A tax refund due to you at the time you file for bankruptcy usually becomes property of the bankruptcy estate under 11 U.S.C. § 541. Consequences:

  • The bankruptcy trustee can take the refund and use it to pay unsecured creditors unless you have an exemption that covers the refund amount.
  • If your return was filed but the refund was not yet issued on the filing date, it is generally estate property.
  • If the refund is for a tax year after the bankruptcy filing (post‑petition), the debtor often keeps that refund unless the plan or trustee asserts an interest.
  • The IRS also participates in refund offsets through the Treasury Offset Program for certain debts (e.g., past‑due federal payments, state debts, child support). An offset can occur outside of bankruptcy; if your refund is offset before the trustee has a chance to claim it, you may receive nothing.

If you expect a refund and are planning bankruptcy, timing the filing and discussing exemptions with counsel can sometimes protect some or all of the refund. See our article on refund timing and installment agreements: How an Installment Agreement Can Affect Future Tax Refunds and Credits (internal link: https://finhelp.io/glossary/how-an-installment-agreement-can-affect-future-tax-refunds-and-credits/).

Practical filing differences: Chapter 7 vs. Chapter 13

  • Chapter 7: The trustee gathers nonexempt property for distribution to creditors. Refunds due at filing are usually administered by the trustee. Discharge removes personal liability for qualifying taxes but not liens.
  • Chapter 13: You propose a repayment plan (usually 3–5 years). Chapter 13 is commonly used to catch up secured debts, pay priority taxes over time, and in some cases cure tax liens through the plan. Nondischargeable tax debts generally must be paid through the plan.

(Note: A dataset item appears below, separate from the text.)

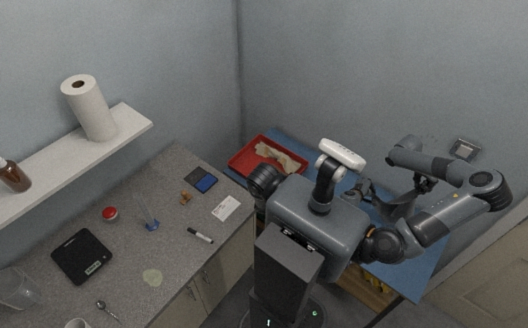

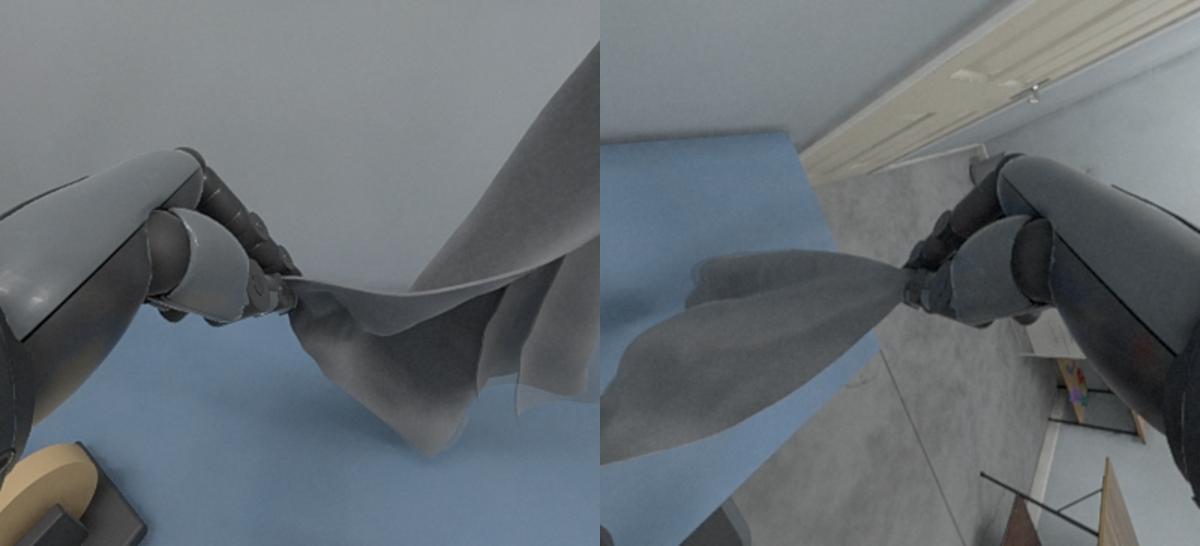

Common mistakes and how to avoid them

  • Filing bankruptcy before you file late tax returns: Unfiled returns commonly block discharge of the underlying tax. Prepare and file missing returns before filing bankruptcy when possible.
  • Ignoring payroll/trust fund taxes: These are personal liabilities for responsible managers; bankruptcy won’t save you.
  • Assuming discharge removes tax liens: A lien stays attached unless you take affirmative steps (pay, subordination, or lien avoidance where legally available).
  • Not claiming exemptions for refunds: In many states you have exemptions that can protect a refund if properly claimed on your bankruptcy schedules.

Strategies I use with clients

  1. Build a year‑by‑year tax timeline (due date, filing date, assessment date, payments): this determines which tax years are dischargeable.
  2. File missing returns promptly before bankruptcy if dischargeability is a goal.
  3. If payroll/trust fund taxes are involved, identify the responsible parties and evaluate payment plans or offers in compromise with the IRS.
  4. If you are expecting a refund, explore applicable exemptions and the timing of filing; sometimes delaying bankruptcy until after you receive a refund (if safe) preserves that money.
  5. Coordinate bankruptcy counsel with a tax practitioner — the overlap of tax procedure and bankruptcy law is technical and fact specific.

Additional resources and interlinks

When to seek professional help

If you have more than a simple tax return history, seek both a bankruptcy attorney and a tax professional. In my 15+ years advising clients I’ve seen small omissions create big consequences — a fired‑off return or a missed assessment date can change whether a tax is dischargeable. Use the IRS and U.S. Courts pages above for background, but get case‑specific advice.

Professional disclaimer

This article is educational and does not constitute legal or tax advice. Bankruptcy and tax outcomes depend on the precise facts and applicable law; consult a qualified bankruptcy attorney and a tax professional before making filing decisions.